Trust and transparency

In most cases, a site capacity study - or several over time - has already established the broad viability of a site before any public conversation begins. It is better to be honest about this than to obscure it. Transparency at this stage builds trust: has retrofit been considered, has infill been tested, why is demolition proposed, who are the new homes for, and what will this mean for existing residents?

Early engagement

Once the fundamentals are established, the process opens into a shared phase of learning. This is where local knowledge, lived experience and priorities are gathered. Engagement should have a clear narrative arc with defined milestones – steer clear of open-ended consultation without direction or closure.

Structured iteration

Design and engagement must run in parallel. We share early thinking, review it together, refine, and repeat. This is not a retrospective “presentation of design” but an active loop where feedback genuinely informs outcomes.

Clarity and accountability

Crucially, we must be explicit about what has changed and why, and equally what has not changed and why not.
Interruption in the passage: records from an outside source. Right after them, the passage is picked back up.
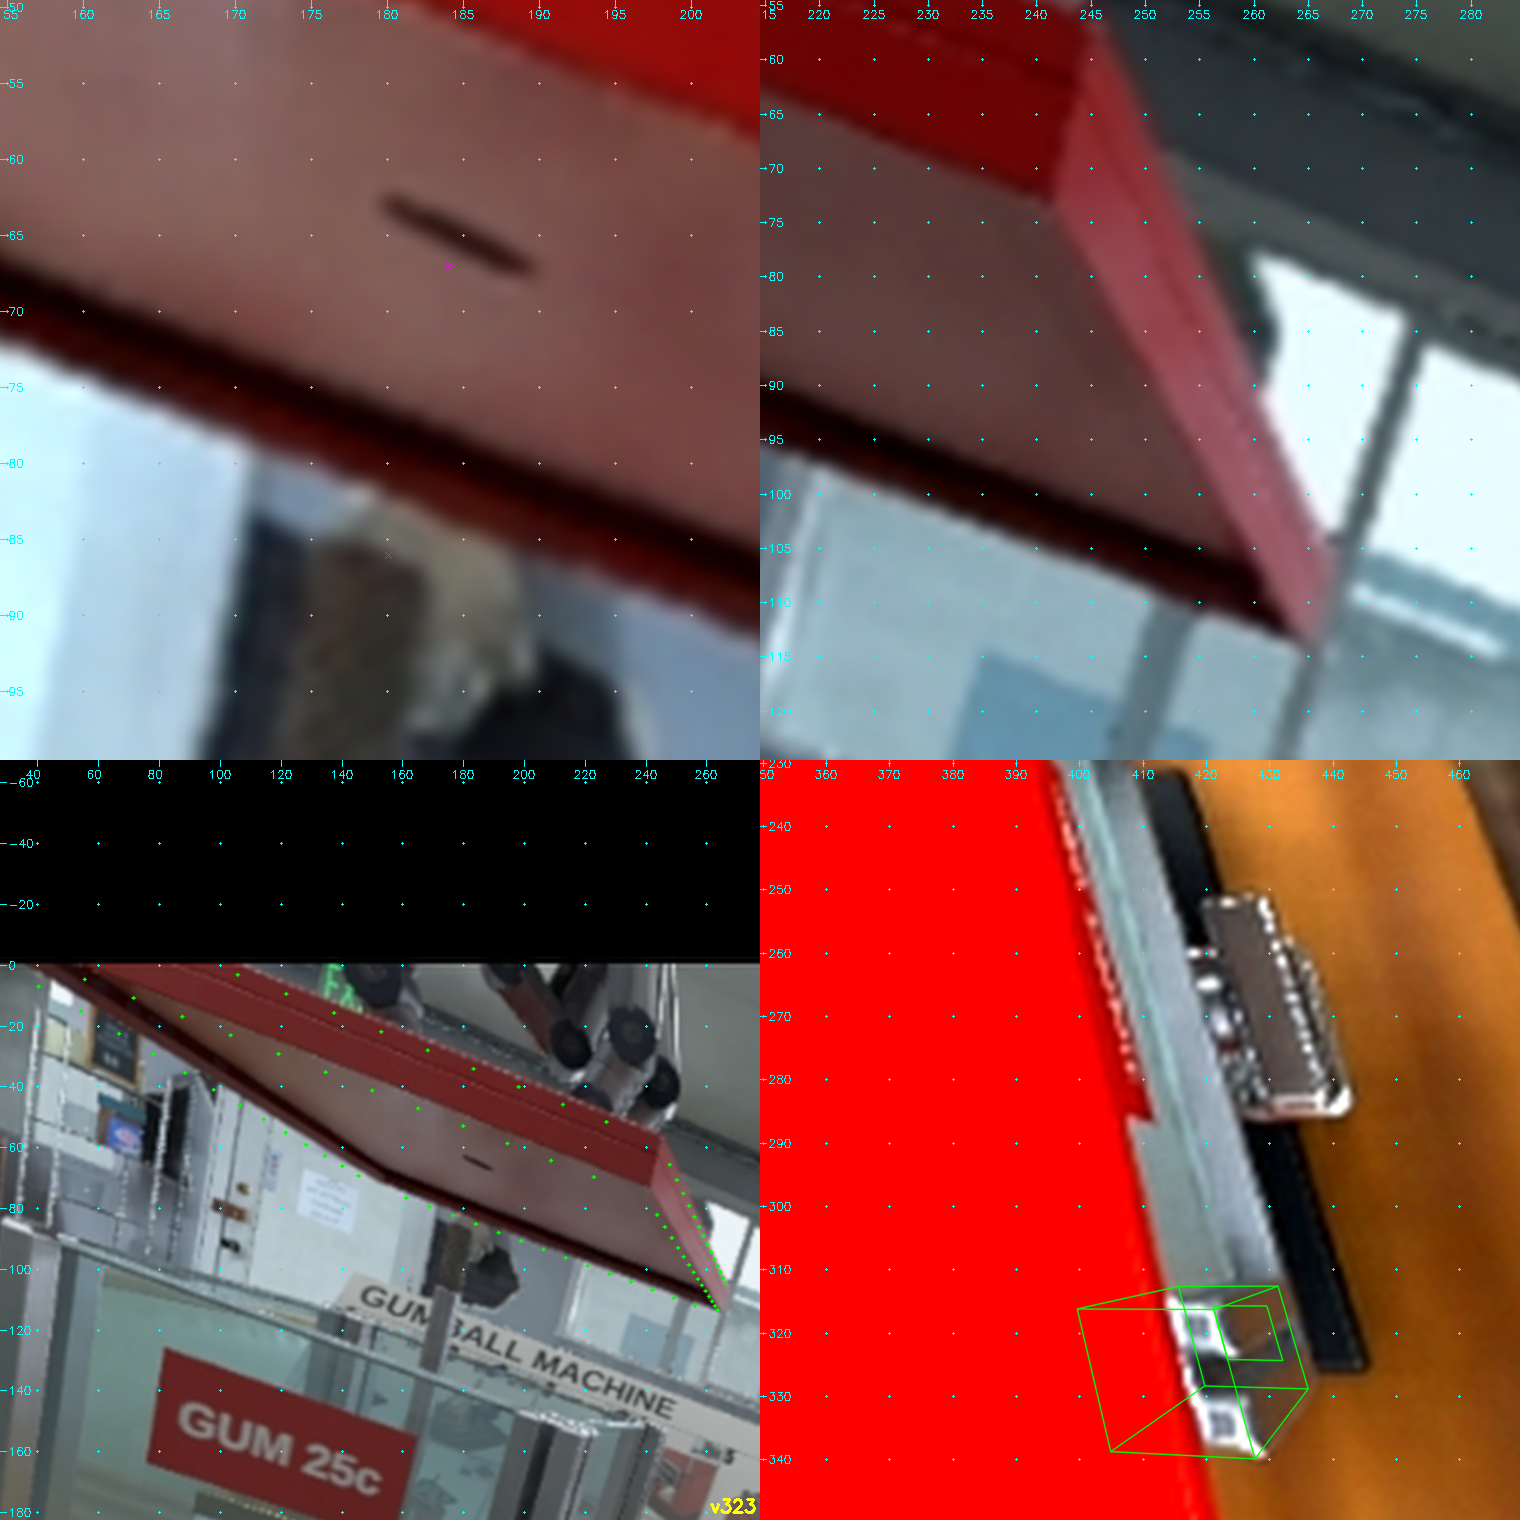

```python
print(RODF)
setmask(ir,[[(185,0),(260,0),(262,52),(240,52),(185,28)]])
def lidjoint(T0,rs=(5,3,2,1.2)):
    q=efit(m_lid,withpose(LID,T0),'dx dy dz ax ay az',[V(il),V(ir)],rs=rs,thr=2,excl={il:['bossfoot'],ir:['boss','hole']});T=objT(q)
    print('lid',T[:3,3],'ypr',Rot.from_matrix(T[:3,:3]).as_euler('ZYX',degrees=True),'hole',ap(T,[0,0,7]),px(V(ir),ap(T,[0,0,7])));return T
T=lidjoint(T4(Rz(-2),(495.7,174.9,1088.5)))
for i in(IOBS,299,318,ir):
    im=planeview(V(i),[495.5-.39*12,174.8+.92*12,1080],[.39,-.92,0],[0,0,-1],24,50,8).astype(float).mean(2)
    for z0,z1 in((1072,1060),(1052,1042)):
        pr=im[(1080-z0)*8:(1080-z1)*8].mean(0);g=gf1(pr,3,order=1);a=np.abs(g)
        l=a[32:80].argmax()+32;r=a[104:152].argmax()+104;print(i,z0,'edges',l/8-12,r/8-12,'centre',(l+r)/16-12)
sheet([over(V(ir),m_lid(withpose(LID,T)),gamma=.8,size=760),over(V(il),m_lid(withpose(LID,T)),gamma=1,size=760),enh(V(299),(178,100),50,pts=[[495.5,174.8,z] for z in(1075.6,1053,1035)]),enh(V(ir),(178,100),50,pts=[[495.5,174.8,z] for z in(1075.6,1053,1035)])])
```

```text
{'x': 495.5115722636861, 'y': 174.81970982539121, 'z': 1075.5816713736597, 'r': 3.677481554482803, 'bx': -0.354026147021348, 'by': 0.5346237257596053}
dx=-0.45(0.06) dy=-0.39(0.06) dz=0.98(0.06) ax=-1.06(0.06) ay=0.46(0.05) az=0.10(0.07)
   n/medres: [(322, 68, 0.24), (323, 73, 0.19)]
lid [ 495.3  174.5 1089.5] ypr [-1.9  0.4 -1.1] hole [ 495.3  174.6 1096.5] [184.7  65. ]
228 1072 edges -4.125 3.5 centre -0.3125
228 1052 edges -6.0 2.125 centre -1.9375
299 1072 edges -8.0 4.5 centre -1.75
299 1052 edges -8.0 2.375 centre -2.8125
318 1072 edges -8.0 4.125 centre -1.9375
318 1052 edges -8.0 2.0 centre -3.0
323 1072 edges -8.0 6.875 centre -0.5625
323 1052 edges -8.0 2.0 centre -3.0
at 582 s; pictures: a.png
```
In doing so, we mediate between competing priorities, advocate for quieter voices, and help make trade-offs legible.

Responsive practice

This process should remain agile, actively seeking out perspectives that are missing and going to those voices directly.

Done well, this leads to better places: communities feel they have genuinely influenced their neighbourhoods, and projects benefit from the insight of those with local experience and tacit knowledge.